Beef Aging

peter luger

Beef aging is the process of preparing beef for consumption, mainly by breaking down the connective tissue. Dry-aged beef has been hung to dry for several weeks. After the animal is slaughtered and cleaned, either an entire half will be hung, or prime cuts will be placed in a cooler, also known as a ‘hot box.’ This process involves considerable expense, as the beef must be stored near freezing temperatures. Also, only the higher grades of meat can be dry aged, as the process requires evenly distributed fat. For these reasons one seldom sees dry-aged beef outside of steak restaurants and upscale butcher shops. The process changes beef by two means. First, moisture is evaporated from the muscle, concentrating flavor. Second, the beef’s natural enzymes break down the connective tissue in the muscle, which leads to more tender beef.

Dry-aging can promote the growth of certain mold species on the external surface of the meat.

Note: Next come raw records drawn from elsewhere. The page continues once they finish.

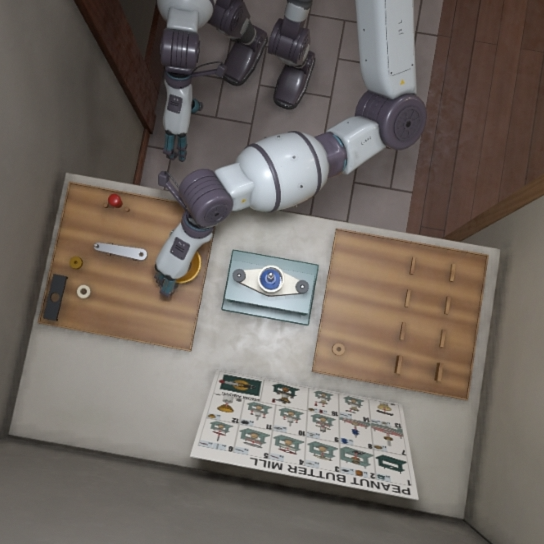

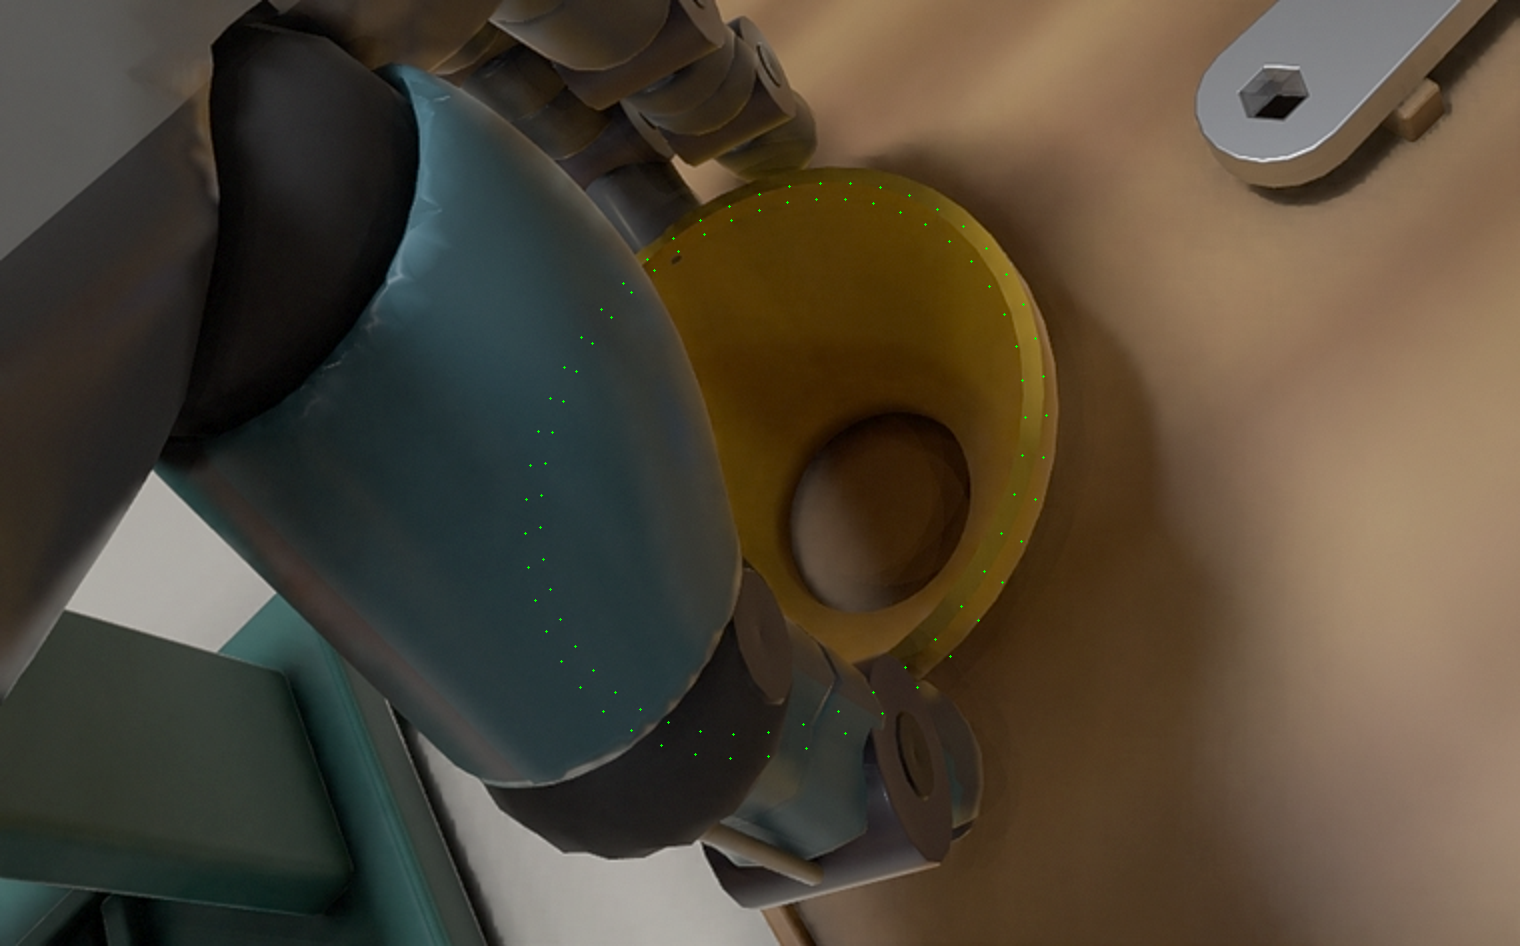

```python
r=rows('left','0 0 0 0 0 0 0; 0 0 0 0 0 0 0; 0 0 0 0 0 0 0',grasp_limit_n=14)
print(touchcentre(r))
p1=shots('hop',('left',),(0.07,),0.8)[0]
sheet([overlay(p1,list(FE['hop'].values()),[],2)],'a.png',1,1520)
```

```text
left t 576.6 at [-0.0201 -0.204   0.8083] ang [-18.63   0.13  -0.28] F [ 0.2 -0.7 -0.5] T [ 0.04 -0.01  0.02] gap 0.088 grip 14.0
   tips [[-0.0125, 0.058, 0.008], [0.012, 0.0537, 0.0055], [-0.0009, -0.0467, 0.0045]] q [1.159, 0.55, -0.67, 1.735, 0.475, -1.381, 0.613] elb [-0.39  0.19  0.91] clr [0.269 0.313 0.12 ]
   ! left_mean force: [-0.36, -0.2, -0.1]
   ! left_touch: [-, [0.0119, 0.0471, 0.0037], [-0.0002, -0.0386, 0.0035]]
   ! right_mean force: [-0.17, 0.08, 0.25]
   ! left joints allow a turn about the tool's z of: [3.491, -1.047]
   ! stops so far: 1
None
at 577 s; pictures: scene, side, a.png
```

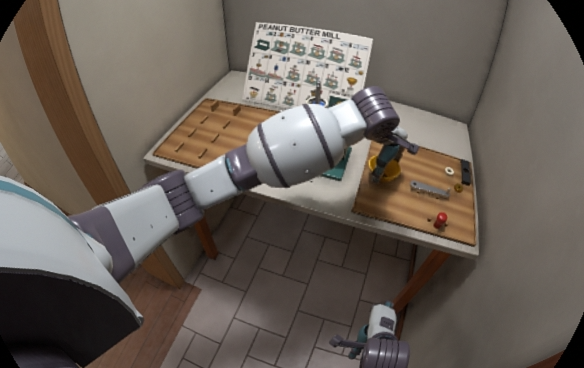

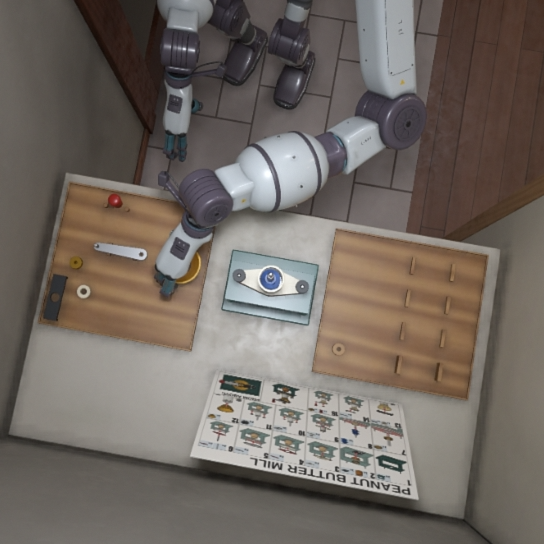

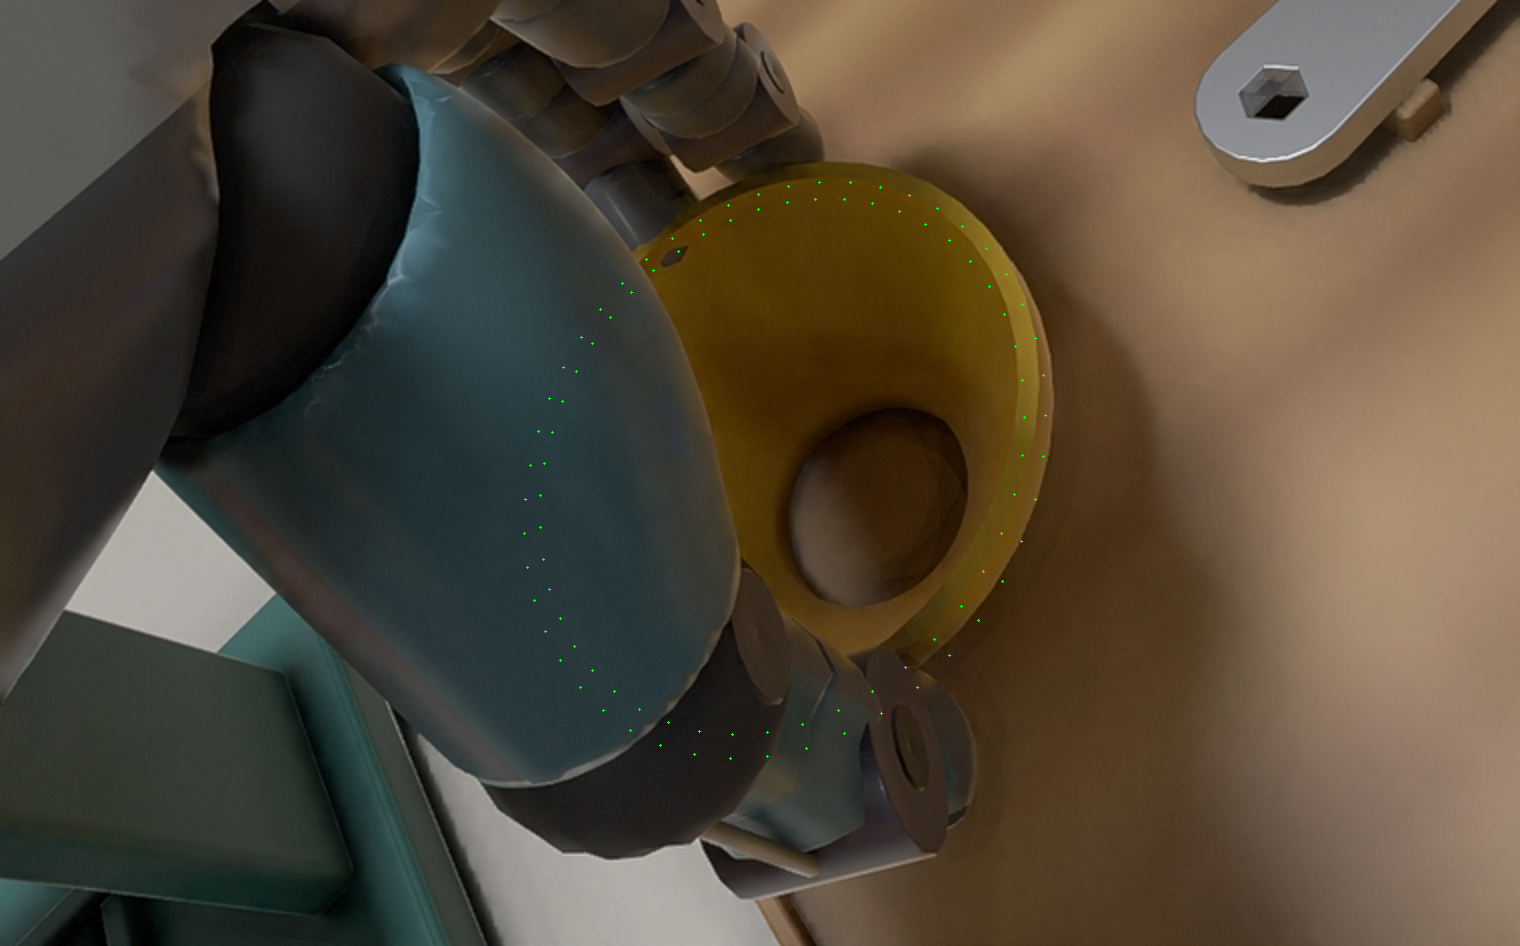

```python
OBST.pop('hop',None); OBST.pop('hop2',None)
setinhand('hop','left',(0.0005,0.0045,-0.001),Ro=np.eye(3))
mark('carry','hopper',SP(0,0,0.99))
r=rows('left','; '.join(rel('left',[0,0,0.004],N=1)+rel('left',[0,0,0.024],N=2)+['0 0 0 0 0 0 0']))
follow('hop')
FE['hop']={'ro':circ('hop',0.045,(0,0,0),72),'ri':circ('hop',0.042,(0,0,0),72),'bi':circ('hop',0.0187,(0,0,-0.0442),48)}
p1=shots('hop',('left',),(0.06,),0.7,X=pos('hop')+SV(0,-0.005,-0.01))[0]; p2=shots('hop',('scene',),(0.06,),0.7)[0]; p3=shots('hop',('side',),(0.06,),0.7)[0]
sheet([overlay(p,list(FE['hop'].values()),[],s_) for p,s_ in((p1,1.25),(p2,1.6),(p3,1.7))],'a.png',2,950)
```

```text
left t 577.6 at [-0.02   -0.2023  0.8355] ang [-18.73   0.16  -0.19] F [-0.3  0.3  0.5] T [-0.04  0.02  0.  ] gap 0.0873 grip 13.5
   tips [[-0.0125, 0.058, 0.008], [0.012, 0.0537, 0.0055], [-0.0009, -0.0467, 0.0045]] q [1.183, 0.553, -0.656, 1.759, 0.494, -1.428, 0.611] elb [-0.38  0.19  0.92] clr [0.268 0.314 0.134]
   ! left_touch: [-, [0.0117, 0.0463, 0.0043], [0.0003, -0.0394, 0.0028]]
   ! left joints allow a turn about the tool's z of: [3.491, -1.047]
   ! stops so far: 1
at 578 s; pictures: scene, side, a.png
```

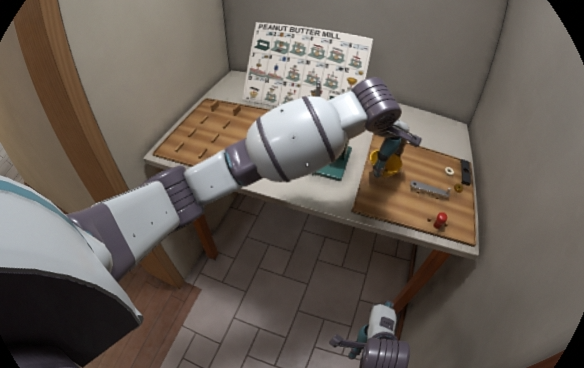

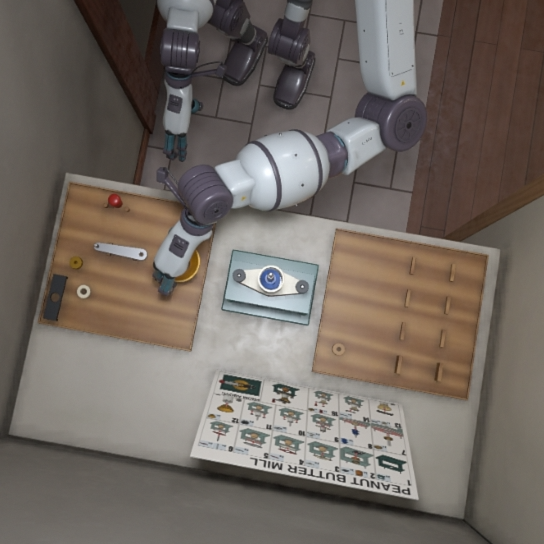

This doesn’t cause spoilage, but actually forms an external ‘crust,’ which is trimmed off when the meat is prepared for cooking. These fungal species complement the natural enzymes in the beef by helping to tenderize and increase the flavor of the meat. The genus Thamnidia, in particular, is known to produce collagenolytic enzymes which greatly contribute to the tenderness and flavor of dry-aged meat. Wet-aged beef is beef that has typically been aged in a vacuum-sealed bag to retain its moisture. This is the dominant mode of aging beef in the United States today. Wet-aging is popular because it takes less time (typically only a few days) and none of the weight is lost in the process. In contrast, dry-aging can take 15–28 days, and will see up to a third or more of the weight lost as moisture.